Kitab Al-Majmu' Syarh al-Muhadzzab (المجموع شرح المهذب) adalah salah satu karya paling monumental dan ensiklopedis dalam sejarah fikih Islam, khususnya dalam mazhab Syafi'i. Ditulis oleh ulama besar Imam Yahya bin Syaraf an-Nawawi (w. 676 H/1277 M), kitab ini sebenarnya adalah syarah (penjelasan) terhadap kitab fikih ringkas bernama Al-Muhadzzab karya Abu Ishaq asy-Syirazi (w. 476 H).
Karakteristik dan Metodologi Penulisan
-
Syarah yang Komprehensif: Imam an-Nawawi tidak hanya menjelaskan teks Al-Muhadzzab secara harfiah, tetapi juga mengembangkannya menjadi pembahasan yang sangat luas, jauh melampaui kitab asalnya. Beliau menambahkan berbagai cabang persoalan (furu') yang tidak disebutkan oleh asy-Syirazi.
-
Ensiklopedia Fikih Perbandingan Mazhab: Inilah ciri khas utama kitab ini. An-Nawawi menggunakan Al-Muhadzzab sebagai kerangka, kemudian di setiap bab fikih, beliau:
-
Menjelaskan pandangan mazhab Syafi'i.
-
Menguraikan pendapat mazhab-mazhab lain (Hanafi, Maliki, Hanbali) dan kadang-kadang mazhab-mazhab yang telah punah.
-
Menyertakan dalil-dalil dari Al-Qur'an dan hadis untuk setiap pandangan.
-
Menganalisis dan meninjau kualitas dalil-dalil tersebut dari sisi ilmu hadis.
-
Melakukan tarjih (penilaian) untuk menentukan pendapat mana yang paling kuat (rajih) berdasarkan dalil.
-
Kekayaan Bahasa dan Ilmu Penunjang: Kitab ini juga kaya akan pembahasan tentang makna bahasa Arab, i'rab (gramatika), qira'at (cara baca Al-Qur'an), serta berbagai kaidah ushul fiqh.
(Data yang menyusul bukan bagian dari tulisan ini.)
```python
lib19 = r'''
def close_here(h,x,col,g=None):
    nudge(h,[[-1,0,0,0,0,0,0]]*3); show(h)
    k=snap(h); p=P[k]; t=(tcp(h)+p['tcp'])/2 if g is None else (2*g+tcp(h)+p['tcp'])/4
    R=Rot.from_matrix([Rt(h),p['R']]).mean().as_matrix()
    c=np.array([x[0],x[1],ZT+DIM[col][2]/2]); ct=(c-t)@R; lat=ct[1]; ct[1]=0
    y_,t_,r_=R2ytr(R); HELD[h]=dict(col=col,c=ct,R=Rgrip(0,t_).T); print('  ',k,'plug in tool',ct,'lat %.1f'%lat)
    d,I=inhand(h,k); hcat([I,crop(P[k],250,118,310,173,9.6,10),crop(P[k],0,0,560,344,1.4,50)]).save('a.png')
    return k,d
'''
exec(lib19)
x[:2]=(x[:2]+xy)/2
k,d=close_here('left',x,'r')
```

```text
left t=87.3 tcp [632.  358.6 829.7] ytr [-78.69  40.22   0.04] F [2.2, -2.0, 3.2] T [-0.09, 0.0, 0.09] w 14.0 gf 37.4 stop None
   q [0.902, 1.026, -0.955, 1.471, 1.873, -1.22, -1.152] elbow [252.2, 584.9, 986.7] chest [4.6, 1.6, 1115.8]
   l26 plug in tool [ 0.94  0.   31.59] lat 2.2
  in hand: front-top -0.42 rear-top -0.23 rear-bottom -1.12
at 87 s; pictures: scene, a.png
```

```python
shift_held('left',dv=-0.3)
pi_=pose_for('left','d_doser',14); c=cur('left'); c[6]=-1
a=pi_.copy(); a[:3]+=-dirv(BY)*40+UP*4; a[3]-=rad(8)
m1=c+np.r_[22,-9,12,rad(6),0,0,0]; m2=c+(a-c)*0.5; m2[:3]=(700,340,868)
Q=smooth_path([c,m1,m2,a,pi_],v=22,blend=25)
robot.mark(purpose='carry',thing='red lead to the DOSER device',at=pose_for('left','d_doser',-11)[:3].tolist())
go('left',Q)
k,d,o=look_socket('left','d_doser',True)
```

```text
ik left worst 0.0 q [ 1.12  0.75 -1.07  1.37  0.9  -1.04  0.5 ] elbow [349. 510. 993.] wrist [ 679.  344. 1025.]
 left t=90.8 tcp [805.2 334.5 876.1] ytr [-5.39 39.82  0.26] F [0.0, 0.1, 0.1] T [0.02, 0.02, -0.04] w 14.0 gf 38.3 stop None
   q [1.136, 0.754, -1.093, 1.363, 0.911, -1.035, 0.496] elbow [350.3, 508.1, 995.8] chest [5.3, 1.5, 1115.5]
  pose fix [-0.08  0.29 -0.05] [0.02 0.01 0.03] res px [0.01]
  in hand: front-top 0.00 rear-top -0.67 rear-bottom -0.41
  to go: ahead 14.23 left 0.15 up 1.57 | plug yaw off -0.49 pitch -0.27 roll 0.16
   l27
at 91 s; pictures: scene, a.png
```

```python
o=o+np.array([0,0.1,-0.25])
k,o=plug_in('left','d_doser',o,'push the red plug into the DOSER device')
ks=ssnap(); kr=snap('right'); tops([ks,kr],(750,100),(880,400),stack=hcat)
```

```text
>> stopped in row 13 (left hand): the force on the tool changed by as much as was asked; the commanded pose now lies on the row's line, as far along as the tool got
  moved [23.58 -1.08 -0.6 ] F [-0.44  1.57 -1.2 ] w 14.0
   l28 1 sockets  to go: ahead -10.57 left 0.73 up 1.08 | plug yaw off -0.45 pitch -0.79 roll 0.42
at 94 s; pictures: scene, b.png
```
An-Nawawi sering kali memulai setiap pembahasan dengan menjelaskan makna istilah-istilah sulit yang ada dalam teks asal.
-
Status Belum Tuntas: Sayangnya, Imam an-Nawawi wafat sebelum dapat menyelesaikan kitab ini. Beliau hanya berhasil menulis hingga bab Riba dalam pembahasan muamalat. Sisa kitab kemudian dilanjutkan oleh ulama-ulama berikutnya, seperti Imam as-Subki dan al-Muthi'i, untuk melengkapinya.
Kedudukan dan Pengaruh
Meskipun tidak tuntas oleh penulis aslinya, bagian yang ditulis oleh Imam an-Nawawi sendiri dianggap sebagai salah satu rujukan paling otoritatif dan berharga dalam fikih mazhab Syafi'i dan perbandingan mazhab. Kitab ini menjadi bukti kejeniusan dan kedalaman ilmu An-Nawawi. Para ulama setelahnya, seperti Ibnu Katsir, memuji kitab ini dan menyatakan bahwa jika diselesaikan, tidak ada kitab lain yang dapat menandinginya. Hingga kini, Al-Majmu' tetap menjadi salah satu sumber utama yang dipelajari dan dirujuk oleh para pelajar dan akademisi fikih di seluruh dunia.